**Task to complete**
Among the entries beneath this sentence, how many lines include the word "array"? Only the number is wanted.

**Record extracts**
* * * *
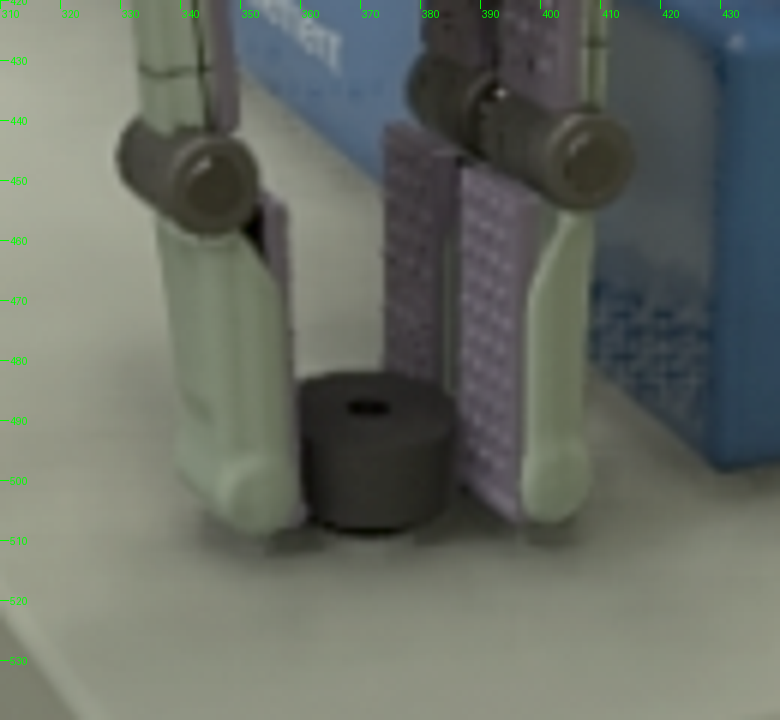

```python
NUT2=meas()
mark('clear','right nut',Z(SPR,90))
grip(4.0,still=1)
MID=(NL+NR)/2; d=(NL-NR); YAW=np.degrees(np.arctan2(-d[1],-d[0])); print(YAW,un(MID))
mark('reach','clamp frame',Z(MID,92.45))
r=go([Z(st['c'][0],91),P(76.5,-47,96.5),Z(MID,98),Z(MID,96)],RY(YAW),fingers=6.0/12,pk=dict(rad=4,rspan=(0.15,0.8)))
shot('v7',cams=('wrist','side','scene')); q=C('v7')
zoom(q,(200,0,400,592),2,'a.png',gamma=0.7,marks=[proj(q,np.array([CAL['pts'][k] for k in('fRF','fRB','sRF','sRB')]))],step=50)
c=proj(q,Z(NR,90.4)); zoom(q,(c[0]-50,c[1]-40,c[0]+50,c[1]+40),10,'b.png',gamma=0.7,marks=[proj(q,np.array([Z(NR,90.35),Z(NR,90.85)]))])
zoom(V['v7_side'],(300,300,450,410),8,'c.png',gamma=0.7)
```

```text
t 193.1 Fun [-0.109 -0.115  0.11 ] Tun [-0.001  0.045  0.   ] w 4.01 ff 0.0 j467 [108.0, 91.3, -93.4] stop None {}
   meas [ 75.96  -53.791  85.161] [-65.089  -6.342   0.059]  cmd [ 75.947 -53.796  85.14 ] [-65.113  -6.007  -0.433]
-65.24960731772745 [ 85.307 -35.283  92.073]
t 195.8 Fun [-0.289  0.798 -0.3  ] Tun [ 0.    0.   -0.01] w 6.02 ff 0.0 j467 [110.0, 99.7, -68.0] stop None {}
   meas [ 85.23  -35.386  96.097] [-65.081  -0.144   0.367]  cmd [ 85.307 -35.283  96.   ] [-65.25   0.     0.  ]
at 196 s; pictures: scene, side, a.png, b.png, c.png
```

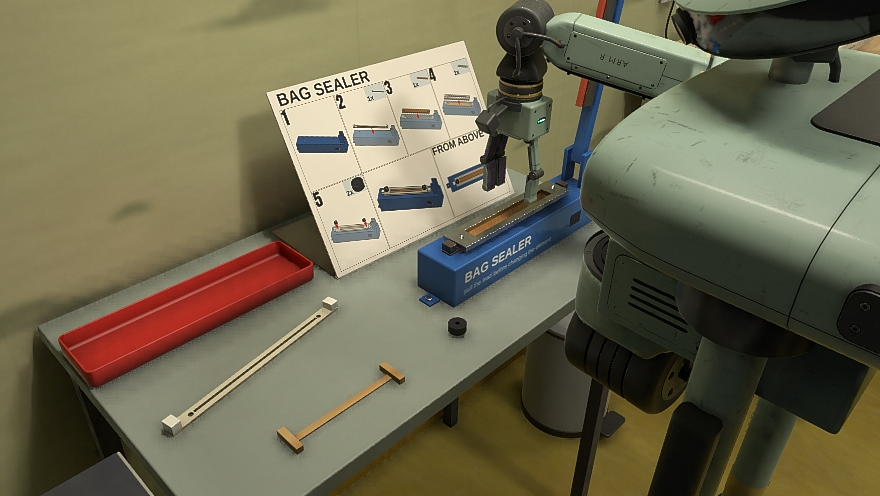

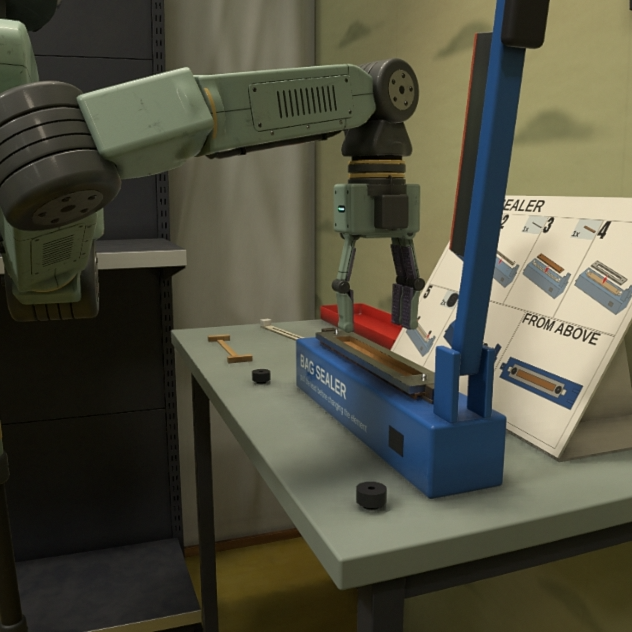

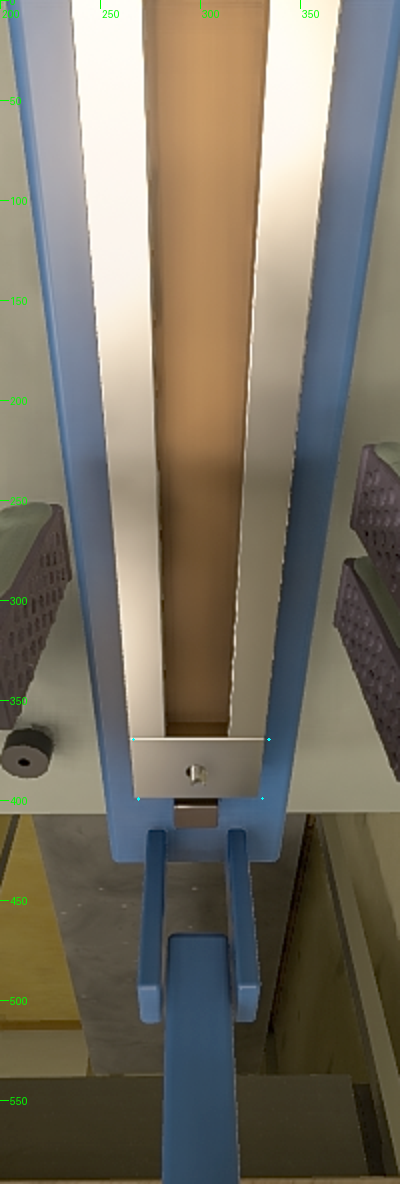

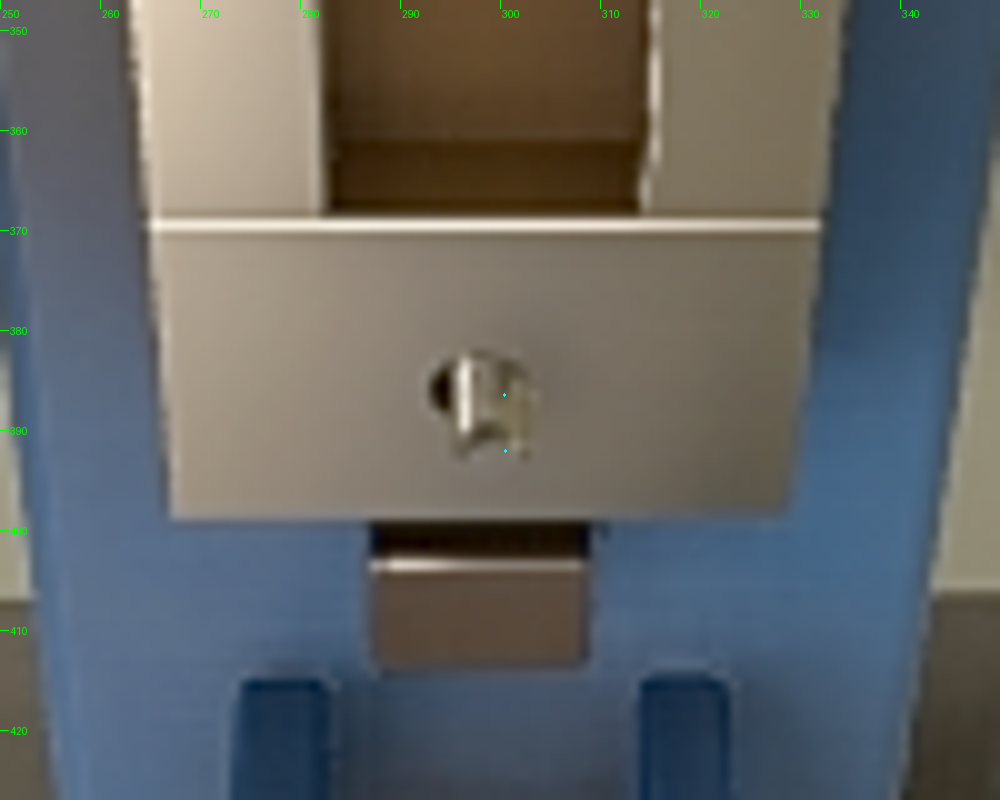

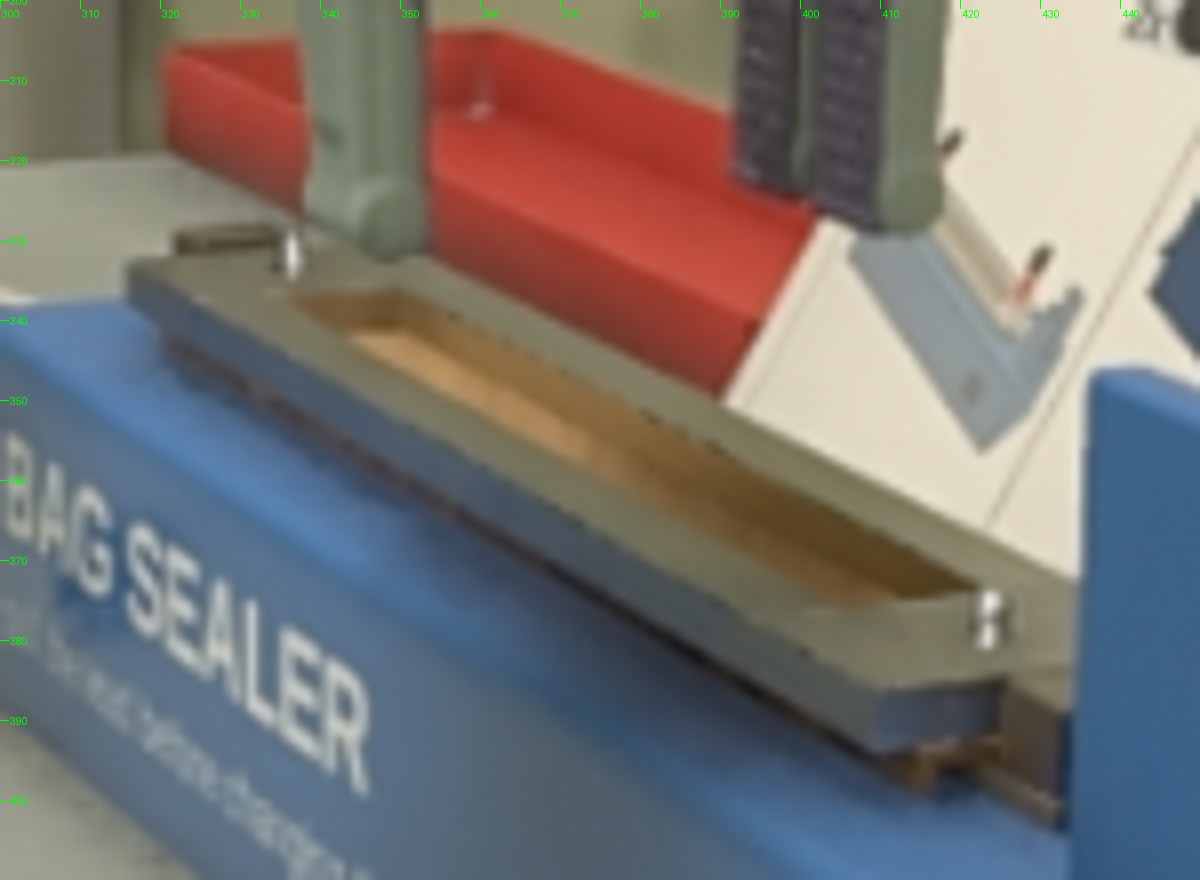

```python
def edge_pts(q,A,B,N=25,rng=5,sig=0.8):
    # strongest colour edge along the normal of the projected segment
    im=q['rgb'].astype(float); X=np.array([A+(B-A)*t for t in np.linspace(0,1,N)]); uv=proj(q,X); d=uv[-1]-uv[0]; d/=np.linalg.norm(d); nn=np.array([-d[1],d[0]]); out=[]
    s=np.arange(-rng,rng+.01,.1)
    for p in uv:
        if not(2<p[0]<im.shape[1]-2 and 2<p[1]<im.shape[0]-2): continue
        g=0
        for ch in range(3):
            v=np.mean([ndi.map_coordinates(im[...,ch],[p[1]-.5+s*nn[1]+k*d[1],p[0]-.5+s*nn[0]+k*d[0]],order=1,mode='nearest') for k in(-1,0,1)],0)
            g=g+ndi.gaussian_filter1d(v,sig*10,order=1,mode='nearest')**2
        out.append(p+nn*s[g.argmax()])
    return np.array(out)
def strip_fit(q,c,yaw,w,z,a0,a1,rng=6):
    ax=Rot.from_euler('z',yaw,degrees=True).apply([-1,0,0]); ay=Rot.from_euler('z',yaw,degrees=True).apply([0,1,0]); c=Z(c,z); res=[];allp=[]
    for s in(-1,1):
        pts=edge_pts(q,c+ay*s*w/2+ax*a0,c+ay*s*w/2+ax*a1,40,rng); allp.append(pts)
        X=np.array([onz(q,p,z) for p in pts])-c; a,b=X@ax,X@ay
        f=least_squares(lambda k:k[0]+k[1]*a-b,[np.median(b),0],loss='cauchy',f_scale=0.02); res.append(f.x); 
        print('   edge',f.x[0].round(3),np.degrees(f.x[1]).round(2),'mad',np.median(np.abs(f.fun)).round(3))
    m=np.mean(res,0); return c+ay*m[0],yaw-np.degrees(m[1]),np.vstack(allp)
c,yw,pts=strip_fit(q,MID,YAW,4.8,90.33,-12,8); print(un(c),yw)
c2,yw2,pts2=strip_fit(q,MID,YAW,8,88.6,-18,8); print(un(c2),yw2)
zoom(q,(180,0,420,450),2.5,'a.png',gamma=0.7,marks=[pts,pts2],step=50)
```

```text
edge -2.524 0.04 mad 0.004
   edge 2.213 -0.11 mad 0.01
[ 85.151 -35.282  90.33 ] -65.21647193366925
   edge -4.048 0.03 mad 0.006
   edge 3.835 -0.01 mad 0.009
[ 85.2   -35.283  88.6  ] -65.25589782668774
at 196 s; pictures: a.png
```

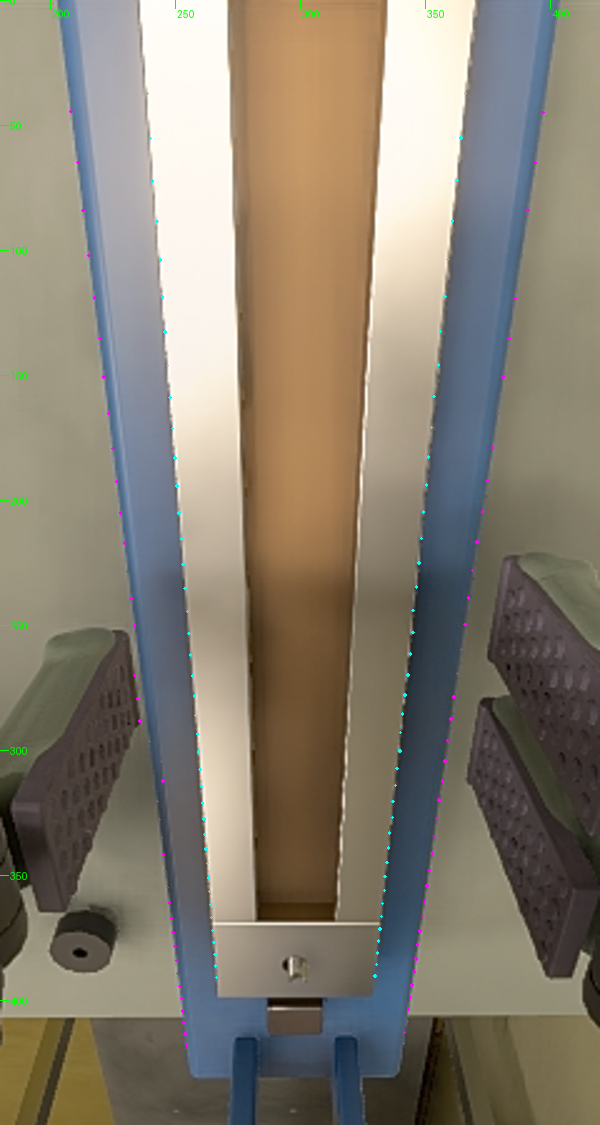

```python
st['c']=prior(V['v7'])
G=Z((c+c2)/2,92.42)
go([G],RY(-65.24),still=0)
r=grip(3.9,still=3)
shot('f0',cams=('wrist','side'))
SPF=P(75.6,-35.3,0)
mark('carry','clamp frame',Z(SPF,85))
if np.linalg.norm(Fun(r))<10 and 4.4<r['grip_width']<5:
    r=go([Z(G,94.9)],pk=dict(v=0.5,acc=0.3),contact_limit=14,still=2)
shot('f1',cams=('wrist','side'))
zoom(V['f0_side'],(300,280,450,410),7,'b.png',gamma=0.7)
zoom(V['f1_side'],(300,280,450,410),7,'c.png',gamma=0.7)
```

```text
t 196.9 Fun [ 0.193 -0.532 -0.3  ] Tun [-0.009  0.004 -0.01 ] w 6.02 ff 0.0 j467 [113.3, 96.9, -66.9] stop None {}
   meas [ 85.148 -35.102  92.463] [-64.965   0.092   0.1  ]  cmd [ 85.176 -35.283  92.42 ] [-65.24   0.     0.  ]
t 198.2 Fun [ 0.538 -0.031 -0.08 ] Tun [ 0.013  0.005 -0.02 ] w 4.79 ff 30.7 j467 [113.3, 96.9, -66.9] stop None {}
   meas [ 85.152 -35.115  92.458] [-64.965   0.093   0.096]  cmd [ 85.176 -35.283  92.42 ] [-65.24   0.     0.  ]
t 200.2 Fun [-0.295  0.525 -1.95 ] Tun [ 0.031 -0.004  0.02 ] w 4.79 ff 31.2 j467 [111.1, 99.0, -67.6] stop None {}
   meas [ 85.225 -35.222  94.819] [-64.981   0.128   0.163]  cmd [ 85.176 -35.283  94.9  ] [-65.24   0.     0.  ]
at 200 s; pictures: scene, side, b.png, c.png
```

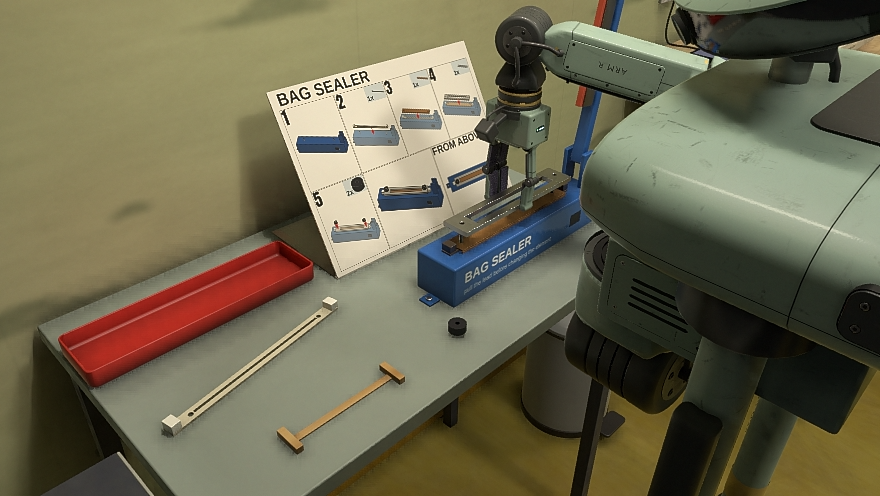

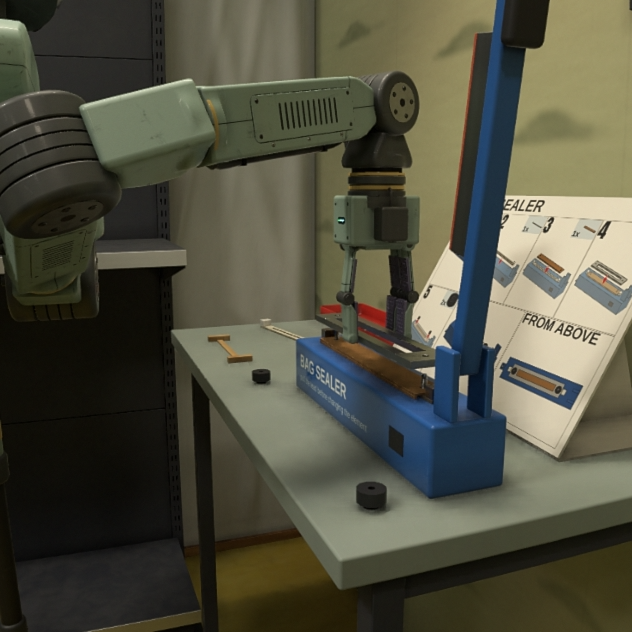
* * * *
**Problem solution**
5